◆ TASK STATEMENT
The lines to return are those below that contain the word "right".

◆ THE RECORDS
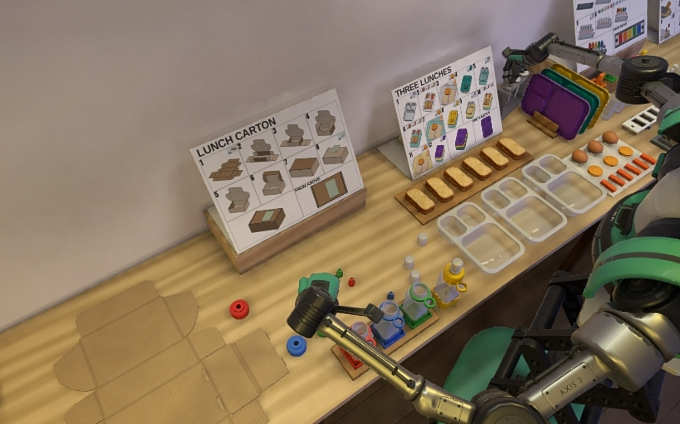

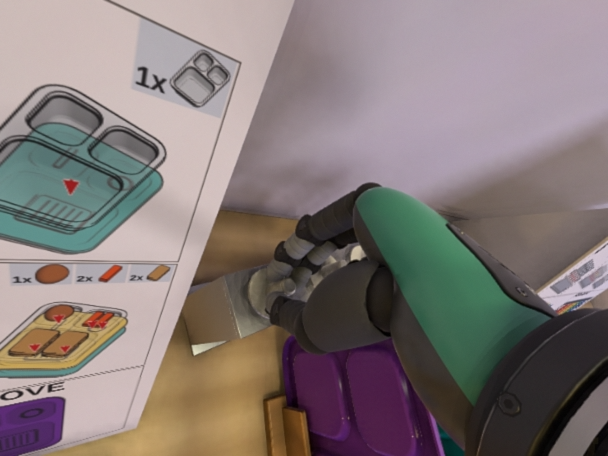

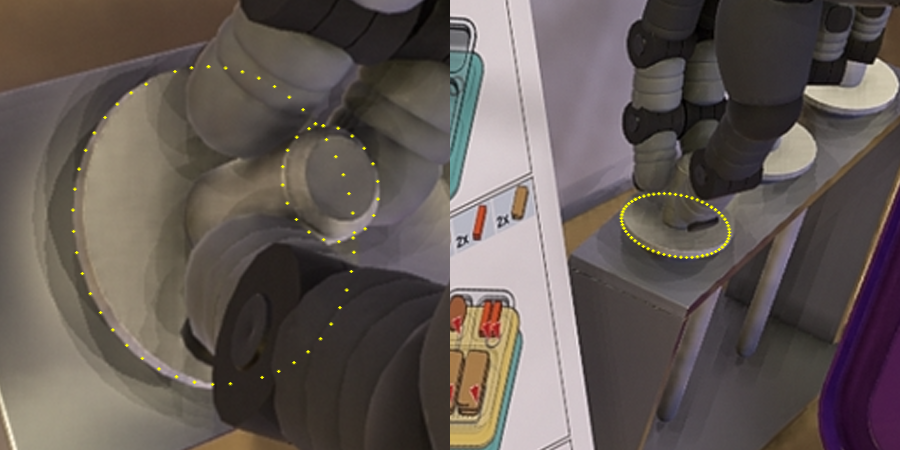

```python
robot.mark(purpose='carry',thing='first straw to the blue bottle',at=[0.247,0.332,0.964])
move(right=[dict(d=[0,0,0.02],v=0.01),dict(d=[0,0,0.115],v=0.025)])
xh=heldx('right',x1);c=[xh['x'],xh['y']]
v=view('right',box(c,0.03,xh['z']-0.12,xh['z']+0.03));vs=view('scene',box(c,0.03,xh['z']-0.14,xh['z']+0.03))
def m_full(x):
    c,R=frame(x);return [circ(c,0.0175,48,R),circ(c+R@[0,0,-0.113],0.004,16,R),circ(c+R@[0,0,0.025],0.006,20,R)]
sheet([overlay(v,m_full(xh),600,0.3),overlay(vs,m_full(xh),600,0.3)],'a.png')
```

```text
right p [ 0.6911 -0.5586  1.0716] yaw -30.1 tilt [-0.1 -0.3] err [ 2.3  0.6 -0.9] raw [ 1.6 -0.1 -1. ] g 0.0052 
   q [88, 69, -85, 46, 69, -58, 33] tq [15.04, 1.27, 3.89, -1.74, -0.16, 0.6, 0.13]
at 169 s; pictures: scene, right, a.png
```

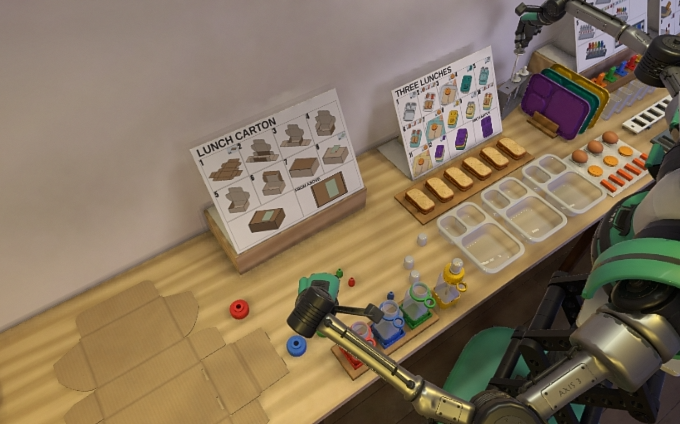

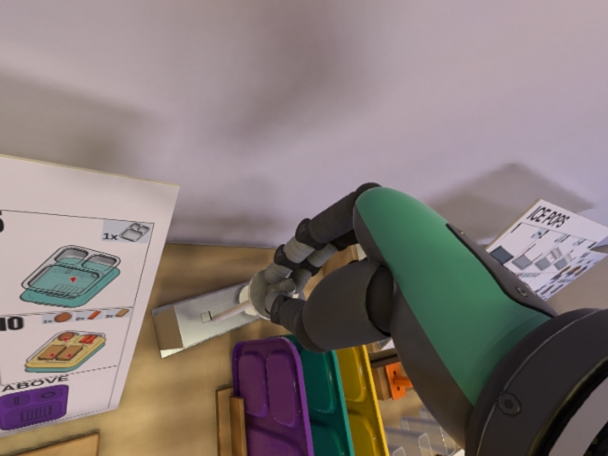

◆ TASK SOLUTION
move(right=[dict(d=[0,0,0.02],v=0.01),dict(d=[0,0,0.115],v=0.025)])
xh=heldx('right',x1);c=[xh['x'],xh['y']]
v=view('right',box(c,0.03,xh['z']-0.12,xh['z']+0.03));vs=view('scene',box(c,0.03,xh['z']-0.14,xh['z']+0.03))
right p [ 0.6911 -0.5586  1.0716] yaw -30.1 tilt [-0.1 -0.3] err [ 2.3  0.6 -0.9] raw [ 1.6 -0.1 -1. ] g 0.0052 
at 169 s; pictures: scene, right, a.png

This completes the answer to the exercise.